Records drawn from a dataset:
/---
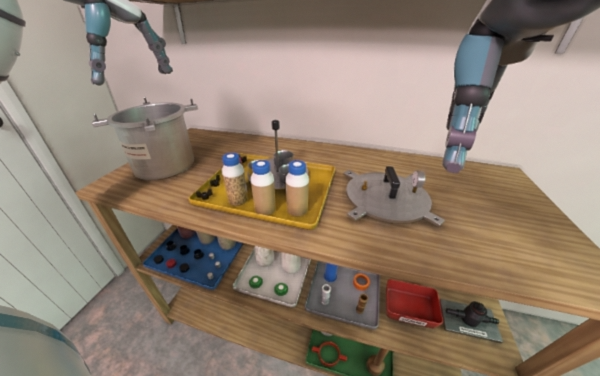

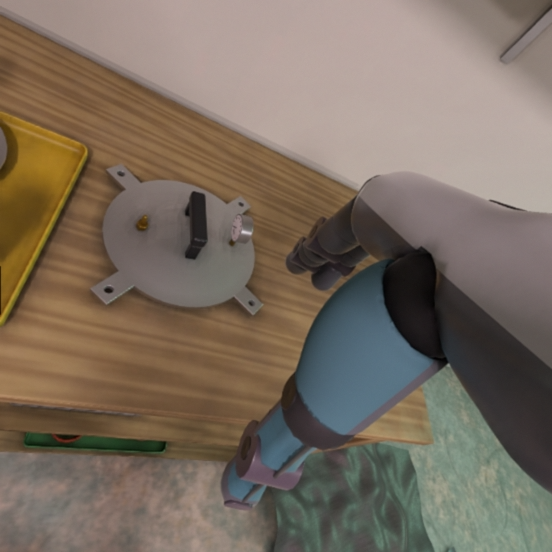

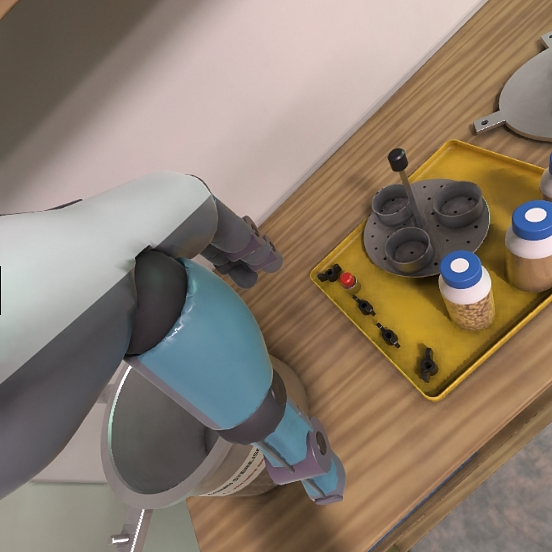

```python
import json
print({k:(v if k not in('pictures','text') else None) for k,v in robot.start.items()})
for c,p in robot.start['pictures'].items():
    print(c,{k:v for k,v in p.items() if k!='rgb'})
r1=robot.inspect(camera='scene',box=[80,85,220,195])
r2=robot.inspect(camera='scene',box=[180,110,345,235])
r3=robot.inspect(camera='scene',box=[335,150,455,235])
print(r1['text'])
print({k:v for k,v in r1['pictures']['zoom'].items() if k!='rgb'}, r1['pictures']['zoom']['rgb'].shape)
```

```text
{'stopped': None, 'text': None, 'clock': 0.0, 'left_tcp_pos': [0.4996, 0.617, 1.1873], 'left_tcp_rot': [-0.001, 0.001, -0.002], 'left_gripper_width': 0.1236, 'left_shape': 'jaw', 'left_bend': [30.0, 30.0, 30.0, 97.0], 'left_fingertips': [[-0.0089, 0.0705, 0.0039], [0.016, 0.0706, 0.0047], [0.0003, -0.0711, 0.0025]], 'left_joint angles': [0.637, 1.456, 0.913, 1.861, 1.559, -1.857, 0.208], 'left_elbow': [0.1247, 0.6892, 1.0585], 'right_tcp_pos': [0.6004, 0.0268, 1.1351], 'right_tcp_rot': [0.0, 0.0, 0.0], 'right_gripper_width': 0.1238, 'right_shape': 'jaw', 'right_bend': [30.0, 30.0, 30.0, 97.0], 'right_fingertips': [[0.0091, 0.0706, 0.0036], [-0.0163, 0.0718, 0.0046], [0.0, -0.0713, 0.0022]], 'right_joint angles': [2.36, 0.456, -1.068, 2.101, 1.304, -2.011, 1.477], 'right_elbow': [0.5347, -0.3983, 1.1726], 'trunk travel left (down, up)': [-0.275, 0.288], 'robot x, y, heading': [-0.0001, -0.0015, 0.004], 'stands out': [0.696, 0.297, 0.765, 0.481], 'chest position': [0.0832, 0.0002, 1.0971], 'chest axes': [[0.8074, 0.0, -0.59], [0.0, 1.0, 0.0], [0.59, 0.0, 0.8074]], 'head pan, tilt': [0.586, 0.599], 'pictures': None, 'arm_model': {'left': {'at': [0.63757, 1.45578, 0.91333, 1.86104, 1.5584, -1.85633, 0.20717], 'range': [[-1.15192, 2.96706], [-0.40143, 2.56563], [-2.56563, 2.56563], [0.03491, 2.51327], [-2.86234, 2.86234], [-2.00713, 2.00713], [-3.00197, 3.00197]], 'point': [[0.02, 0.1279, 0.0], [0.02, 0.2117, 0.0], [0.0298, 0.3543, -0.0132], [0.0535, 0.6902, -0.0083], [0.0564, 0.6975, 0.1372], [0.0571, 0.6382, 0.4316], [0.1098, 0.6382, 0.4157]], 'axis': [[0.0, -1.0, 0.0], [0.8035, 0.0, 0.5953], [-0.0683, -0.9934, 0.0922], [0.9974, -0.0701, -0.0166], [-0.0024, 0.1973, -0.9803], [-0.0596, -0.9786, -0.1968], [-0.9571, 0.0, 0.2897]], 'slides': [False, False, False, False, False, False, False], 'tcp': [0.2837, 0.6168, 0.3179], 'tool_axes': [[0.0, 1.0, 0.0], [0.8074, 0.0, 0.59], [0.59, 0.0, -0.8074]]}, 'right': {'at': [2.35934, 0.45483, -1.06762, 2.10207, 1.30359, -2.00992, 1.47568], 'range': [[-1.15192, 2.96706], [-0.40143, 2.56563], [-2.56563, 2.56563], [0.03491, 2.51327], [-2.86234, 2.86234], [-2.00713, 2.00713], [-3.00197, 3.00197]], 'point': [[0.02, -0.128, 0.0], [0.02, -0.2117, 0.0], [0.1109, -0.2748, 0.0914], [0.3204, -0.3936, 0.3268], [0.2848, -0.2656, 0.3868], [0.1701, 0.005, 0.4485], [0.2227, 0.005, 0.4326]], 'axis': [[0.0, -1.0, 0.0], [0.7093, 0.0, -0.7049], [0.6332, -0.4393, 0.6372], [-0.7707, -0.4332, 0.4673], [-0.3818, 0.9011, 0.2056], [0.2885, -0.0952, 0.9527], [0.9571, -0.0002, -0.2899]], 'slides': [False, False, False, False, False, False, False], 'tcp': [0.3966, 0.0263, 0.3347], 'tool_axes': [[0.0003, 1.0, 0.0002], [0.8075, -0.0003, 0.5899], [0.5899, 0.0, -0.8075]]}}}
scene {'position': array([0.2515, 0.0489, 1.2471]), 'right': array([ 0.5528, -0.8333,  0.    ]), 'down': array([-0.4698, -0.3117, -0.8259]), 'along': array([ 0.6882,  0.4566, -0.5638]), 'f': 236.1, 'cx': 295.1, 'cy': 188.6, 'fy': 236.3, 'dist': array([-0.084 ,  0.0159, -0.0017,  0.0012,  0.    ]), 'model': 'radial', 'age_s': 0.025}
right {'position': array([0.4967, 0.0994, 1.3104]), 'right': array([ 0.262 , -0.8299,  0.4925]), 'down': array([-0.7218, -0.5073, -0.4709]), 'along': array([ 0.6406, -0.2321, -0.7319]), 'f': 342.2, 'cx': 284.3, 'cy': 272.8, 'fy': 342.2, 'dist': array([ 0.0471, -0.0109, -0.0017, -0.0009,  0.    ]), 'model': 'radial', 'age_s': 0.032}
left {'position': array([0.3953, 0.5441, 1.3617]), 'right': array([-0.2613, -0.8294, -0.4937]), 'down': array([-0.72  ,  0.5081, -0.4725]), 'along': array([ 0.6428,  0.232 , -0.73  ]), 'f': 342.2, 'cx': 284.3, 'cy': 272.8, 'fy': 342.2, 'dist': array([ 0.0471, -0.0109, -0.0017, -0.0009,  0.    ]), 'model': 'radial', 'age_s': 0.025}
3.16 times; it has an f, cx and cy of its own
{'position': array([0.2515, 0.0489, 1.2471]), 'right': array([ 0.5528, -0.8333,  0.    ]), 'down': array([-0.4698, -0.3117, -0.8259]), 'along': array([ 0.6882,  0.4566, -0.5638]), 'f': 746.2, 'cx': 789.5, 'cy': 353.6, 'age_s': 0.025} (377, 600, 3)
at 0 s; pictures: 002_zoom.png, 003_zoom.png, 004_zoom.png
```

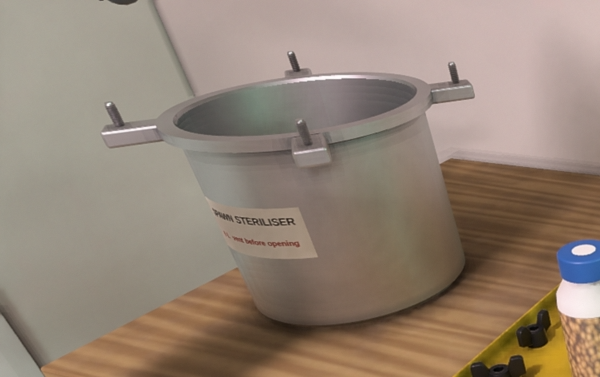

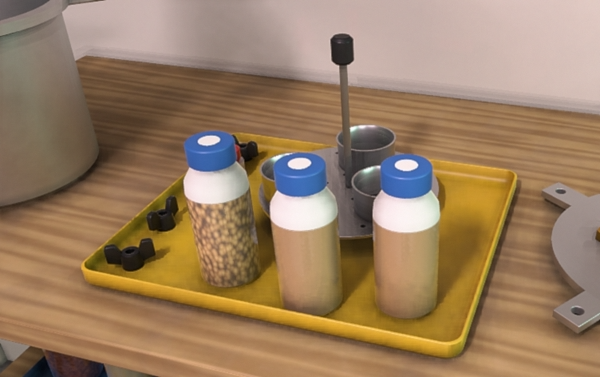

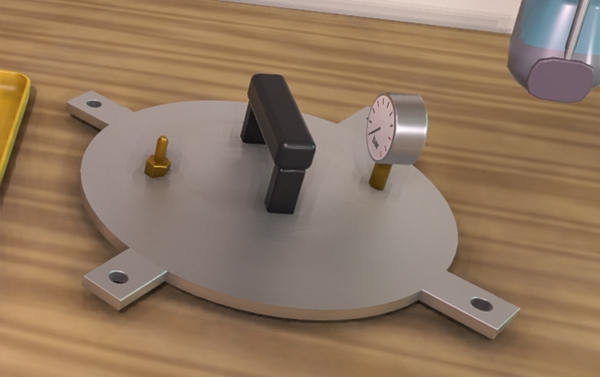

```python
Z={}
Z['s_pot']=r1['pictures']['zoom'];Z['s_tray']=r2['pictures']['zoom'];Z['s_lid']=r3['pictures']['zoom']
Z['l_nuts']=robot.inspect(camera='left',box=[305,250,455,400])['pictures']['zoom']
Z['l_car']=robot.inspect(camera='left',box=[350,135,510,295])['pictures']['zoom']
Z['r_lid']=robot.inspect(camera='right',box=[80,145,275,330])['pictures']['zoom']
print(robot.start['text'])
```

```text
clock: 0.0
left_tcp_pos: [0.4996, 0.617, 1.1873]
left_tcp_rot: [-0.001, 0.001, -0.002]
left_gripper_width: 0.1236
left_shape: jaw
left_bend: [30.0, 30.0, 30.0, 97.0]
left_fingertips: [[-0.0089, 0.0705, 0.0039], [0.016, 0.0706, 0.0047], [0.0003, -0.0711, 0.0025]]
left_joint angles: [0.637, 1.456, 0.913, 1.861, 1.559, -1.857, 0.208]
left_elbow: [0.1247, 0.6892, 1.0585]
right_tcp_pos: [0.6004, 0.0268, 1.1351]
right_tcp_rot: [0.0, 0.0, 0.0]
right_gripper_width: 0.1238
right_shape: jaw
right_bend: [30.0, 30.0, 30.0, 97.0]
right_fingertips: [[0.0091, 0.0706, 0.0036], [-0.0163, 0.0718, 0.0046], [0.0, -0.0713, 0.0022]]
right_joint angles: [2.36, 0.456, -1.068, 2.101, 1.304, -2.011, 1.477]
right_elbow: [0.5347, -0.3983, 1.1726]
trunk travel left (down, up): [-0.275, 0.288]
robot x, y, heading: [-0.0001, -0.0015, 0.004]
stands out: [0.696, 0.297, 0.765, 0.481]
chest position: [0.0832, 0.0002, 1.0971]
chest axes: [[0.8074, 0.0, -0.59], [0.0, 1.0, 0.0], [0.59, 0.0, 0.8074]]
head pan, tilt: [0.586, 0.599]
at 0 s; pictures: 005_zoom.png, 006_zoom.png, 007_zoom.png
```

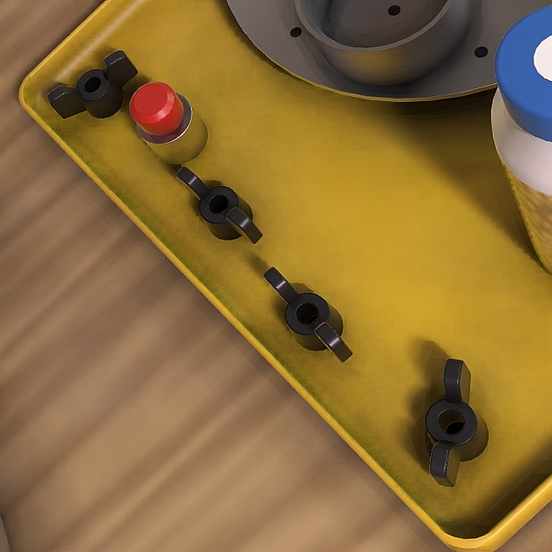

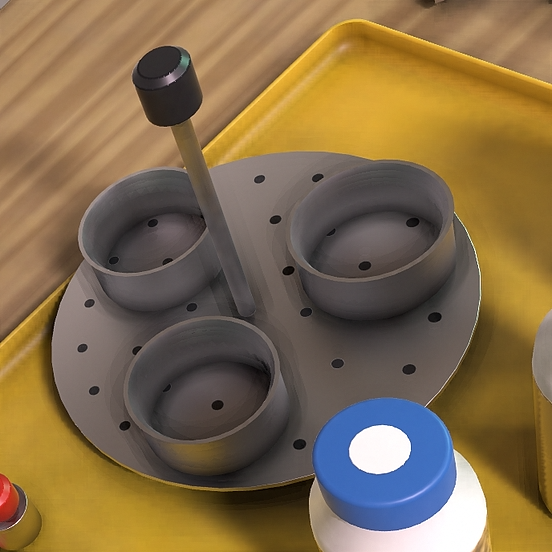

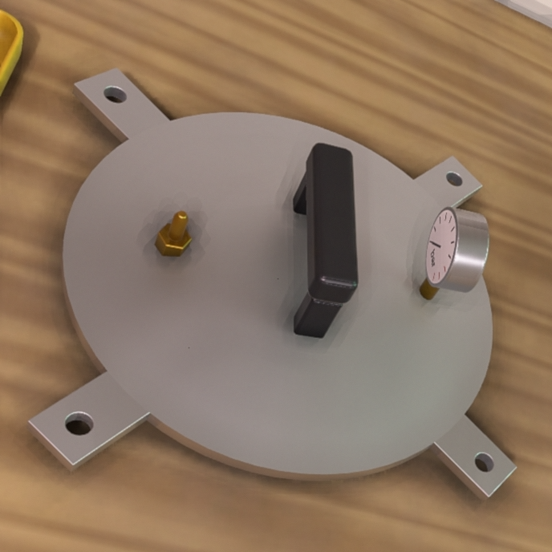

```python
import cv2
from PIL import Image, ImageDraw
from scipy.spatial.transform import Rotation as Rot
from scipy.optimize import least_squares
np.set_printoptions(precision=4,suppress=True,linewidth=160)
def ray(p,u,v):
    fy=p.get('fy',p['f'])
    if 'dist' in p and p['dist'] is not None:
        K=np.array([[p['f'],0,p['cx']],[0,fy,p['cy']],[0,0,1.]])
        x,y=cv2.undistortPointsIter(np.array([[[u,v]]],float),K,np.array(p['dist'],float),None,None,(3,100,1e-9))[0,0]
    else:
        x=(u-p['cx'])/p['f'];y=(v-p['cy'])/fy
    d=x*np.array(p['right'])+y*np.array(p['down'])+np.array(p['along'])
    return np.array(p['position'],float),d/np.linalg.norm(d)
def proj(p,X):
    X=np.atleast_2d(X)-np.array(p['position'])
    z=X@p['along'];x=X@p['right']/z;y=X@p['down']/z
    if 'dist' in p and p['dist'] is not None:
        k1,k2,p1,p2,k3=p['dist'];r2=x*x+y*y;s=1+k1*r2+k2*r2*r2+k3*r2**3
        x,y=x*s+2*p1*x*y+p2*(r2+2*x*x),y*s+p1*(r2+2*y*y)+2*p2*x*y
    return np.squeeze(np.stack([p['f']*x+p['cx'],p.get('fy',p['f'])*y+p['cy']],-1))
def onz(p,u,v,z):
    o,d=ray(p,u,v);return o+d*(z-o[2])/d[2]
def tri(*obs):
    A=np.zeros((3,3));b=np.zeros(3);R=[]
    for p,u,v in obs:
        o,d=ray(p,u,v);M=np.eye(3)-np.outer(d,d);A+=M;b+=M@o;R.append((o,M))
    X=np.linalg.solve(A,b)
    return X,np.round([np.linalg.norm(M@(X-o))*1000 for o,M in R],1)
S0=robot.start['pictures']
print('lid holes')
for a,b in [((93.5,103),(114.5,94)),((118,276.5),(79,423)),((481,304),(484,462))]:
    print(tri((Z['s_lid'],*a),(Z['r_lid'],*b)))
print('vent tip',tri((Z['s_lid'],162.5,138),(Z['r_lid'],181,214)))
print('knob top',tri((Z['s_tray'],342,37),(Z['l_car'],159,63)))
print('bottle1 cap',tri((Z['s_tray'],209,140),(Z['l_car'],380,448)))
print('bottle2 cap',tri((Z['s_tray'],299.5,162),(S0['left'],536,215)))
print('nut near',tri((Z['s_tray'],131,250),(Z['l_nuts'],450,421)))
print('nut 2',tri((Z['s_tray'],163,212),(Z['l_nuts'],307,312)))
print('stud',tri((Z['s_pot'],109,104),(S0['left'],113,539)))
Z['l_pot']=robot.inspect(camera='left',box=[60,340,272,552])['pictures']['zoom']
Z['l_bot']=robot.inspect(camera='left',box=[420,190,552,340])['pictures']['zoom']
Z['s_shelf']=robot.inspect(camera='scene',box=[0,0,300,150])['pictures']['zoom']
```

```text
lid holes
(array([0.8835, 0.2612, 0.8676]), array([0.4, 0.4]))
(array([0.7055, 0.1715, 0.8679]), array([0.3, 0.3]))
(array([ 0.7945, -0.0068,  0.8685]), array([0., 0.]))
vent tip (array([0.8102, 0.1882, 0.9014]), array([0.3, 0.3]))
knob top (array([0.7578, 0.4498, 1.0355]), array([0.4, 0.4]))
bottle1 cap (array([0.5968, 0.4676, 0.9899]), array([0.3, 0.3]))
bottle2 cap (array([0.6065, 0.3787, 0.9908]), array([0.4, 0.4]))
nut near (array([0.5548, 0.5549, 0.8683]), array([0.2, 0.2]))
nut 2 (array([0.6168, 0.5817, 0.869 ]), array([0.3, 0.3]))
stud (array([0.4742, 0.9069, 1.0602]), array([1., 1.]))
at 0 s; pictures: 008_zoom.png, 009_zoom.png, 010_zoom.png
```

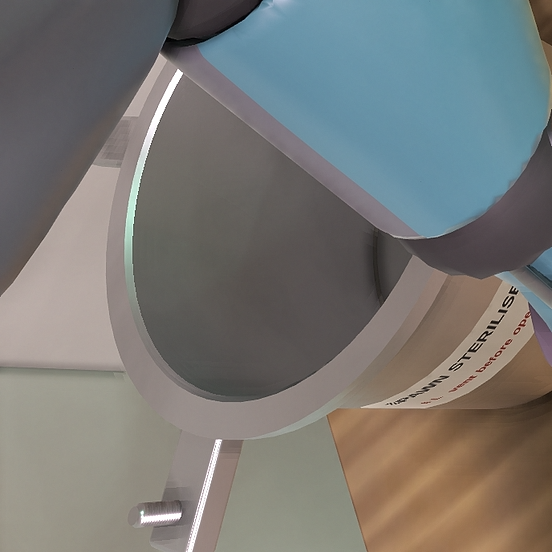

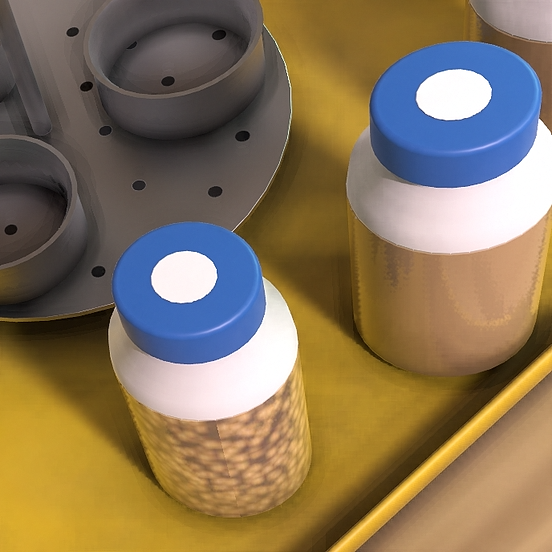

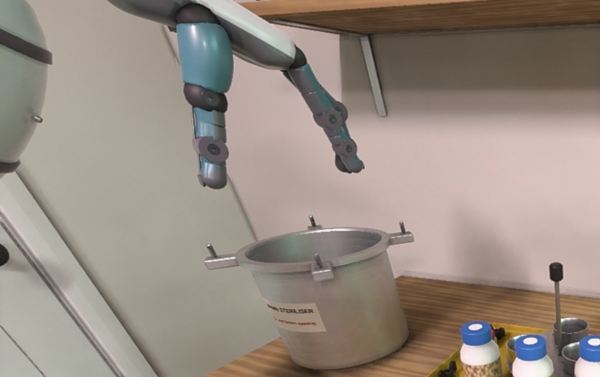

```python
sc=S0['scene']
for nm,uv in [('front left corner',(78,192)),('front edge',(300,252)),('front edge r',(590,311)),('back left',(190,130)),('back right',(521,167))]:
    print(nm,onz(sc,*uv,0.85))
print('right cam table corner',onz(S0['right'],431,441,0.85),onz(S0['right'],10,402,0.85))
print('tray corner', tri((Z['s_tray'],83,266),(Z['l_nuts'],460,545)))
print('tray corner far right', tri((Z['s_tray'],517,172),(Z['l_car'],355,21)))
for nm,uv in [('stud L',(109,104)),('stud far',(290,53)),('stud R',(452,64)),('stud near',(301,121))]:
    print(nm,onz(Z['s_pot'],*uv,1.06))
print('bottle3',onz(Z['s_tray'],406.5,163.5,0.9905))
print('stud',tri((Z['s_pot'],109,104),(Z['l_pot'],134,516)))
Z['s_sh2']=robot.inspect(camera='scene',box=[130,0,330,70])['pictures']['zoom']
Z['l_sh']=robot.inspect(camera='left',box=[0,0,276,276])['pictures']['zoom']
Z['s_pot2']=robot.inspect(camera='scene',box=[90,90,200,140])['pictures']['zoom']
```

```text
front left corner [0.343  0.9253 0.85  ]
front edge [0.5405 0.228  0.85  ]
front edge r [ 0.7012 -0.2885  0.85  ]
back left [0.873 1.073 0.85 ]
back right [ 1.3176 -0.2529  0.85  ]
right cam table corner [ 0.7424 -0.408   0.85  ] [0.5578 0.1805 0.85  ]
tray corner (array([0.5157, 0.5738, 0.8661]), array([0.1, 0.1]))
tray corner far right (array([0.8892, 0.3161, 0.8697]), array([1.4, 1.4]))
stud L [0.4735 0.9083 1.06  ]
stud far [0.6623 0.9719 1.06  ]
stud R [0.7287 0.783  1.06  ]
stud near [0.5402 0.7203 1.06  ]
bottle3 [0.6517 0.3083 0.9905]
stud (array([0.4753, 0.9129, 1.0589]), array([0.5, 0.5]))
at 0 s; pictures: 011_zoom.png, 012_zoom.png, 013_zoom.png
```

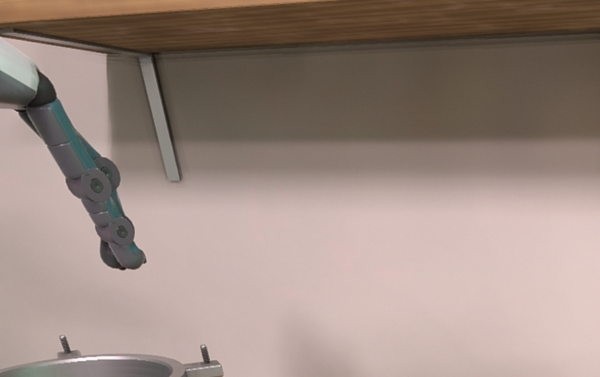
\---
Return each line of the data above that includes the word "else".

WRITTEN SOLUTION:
print({k:(v if k not in('pictures','text') else None) for k,v in robot.start.items()})
    else:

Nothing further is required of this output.